Wednesday, December 15, 2010

The Buried Life

(I wrote this post forever ago. In the midst of my mid-terms. Now that I'm in the midst of finals, I thought of it again. This is such a lovely poem. Read it all and you'll be glad you did)


Really loving this poem from Matthew Arnold right now

Yes, yes, we know that we can jest,
We know, we know that we can smile!
But there's a something in this breast, 
to which thy light words bring no rest...
Give me thy hand, and hush awhile,
and turn those limpid eyes on mine,
and let me read there, love! they inmost soul


I knew the mass of men concealed
Their thoughts, for fear that if revealed
They would by other men be met
With blank indifference, or with blame reproved;
I knew they lived and moved
Tricked in disguises, alien to the rest
of men, and alien to themselves - and yet
the same heart beats in every human breast!

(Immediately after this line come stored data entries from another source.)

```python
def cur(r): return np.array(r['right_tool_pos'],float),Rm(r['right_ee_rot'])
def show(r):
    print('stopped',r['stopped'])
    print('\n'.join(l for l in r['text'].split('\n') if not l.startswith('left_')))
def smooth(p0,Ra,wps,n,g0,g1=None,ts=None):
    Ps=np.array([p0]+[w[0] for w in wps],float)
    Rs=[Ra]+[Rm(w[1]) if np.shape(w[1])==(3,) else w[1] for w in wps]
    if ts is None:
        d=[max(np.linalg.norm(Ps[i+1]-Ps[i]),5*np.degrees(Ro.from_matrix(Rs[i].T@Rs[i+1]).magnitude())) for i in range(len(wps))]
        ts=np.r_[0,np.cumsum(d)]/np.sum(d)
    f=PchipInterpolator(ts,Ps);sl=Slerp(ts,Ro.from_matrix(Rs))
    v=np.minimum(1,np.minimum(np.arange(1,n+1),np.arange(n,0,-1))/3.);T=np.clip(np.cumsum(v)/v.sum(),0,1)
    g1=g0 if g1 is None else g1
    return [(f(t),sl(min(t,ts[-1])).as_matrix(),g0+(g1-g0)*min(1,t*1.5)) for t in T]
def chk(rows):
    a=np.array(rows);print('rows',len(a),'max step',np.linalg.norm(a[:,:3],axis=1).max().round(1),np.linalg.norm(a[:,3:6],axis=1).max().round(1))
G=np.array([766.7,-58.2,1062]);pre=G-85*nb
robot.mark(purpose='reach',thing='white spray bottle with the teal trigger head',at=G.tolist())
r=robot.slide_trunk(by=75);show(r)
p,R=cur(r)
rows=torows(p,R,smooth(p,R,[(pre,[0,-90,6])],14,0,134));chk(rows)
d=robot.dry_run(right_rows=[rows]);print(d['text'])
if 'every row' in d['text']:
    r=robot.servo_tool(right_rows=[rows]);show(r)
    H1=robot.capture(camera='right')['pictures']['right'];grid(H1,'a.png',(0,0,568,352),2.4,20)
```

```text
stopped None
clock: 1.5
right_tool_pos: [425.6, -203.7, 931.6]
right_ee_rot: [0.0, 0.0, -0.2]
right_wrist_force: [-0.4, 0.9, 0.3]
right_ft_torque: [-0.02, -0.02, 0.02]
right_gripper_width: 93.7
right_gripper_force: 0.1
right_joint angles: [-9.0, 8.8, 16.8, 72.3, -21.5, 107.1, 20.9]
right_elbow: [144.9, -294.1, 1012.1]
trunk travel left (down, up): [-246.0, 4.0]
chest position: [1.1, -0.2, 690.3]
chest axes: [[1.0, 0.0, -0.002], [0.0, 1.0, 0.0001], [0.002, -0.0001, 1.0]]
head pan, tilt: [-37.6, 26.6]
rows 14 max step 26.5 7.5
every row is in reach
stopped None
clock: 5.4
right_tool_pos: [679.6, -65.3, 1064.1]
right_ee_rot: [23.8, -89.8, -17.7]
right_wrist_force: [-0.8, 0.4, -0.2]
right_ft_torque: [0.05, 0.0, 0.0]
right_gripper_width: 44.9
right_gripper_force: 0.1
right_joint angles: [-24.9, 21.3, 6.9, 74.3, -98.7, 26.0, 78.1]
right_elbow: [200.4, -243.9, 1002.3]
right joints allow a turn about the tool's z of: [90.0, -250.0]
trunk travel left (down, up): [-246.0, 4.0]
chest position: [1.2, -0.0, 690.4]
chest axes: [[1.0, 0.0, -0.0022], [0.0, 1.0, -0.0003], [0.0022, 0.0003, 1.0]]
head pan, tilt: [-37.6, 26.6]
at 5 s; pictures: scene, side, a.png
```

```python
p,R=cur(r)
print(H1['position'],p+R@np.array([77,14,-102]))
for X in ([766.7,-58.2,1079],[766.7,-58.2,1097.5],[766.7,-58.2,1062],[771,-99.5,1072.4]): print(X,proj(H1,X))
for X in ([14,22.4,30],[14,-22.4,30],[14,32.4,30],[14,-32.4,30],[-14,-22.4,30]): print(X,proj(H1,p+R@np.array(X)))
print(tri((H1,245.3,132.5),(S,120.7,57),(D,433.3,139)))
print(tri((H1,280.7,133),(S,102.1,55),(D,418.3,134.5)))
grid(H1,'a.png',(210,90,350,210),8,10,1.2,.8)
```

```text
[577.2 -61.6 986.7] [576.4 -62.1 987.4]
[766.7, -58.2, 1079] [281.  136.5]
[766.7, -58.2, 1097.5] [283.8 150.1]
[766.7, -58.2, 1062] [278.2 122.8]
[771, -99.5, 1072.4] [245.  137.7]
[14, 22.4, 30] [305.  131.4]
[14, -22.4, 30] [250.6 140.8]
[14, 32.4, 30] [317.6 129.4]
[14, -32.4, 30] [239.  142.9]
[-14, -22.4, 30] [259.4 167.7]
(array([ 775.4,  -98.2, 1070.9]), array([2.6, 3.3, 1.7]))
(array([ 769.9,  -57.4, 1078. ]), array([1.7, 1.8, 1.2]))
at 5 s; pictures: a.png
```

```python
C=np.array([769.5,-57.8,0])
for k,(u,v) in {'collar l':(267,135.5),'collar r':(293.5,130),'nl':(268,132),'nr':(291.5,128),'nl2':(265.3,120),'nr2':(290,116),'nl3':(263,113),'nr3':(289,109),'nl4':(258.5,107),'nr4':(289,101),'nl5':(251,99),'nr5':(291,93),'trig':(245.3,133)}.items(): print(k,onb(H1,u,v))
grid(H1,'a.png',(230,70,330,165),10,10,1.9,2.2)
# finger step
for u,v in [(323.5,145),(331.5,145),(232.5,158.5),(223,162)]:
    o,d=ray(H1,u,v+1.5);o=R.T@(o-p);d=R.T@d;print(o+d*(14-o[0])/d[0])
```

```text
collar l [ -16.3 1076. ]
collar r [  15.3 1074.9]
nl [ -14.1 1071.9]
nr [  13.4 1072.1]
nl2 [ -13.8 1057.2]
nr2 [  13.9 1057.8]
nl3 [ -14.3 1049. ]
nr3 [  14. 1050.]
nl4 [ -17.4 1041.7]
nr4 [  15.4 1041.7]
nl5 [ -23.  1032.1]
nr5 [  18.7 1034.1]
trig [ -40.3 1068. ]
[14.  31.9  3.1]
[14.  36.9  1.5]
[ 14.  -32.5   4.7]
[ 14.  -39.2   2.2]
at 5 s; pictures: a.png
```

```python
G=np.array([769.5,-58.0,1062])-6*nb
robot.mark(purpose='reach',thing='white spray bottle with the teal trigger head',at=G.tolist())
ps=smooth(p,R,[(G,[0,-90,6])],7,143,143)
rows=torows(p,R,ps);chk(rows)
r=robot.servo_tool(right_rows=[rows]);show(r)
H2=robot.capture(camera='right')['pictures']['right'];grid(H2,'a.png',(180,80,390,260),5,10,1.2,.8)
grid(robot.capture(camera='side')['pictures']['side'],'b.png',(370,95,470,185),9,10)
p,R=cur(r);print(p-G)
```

But we, my love! doth like a spell benumb
Our hearts, our voices? - must we too be dumb?
Ah! well for us, if even we, 
Even for a moment can get free
Our heart, and have our lips unchained;
For that which seals them hath been deep-ordained


Fate foresaw the distractions that would possess man,
How he would pour himself in every strife, and well-night change his own identity - 
that it might keep from his capricious play
His genuine self ....
and that we should not see 
The buried stream, and seem to be
eddying at large in blind uncertainty,
Though driving on with it eternally



and the best part:


Only - but this is rare - 
When a beloved hand is laid in ours,
When, jaded with the rush and glare
of the interminable hours,
Our eyes can in another's eyes read clear, 
When our world-deafened ear
Is by the tones of a loved voice caressed -
A bolt is shot back somewhere in our breast,
And a lost pulse of feeling stirs again.
The eye sinks inward, and the heart lies plain,
And what we mean, we say, and what we would, we know.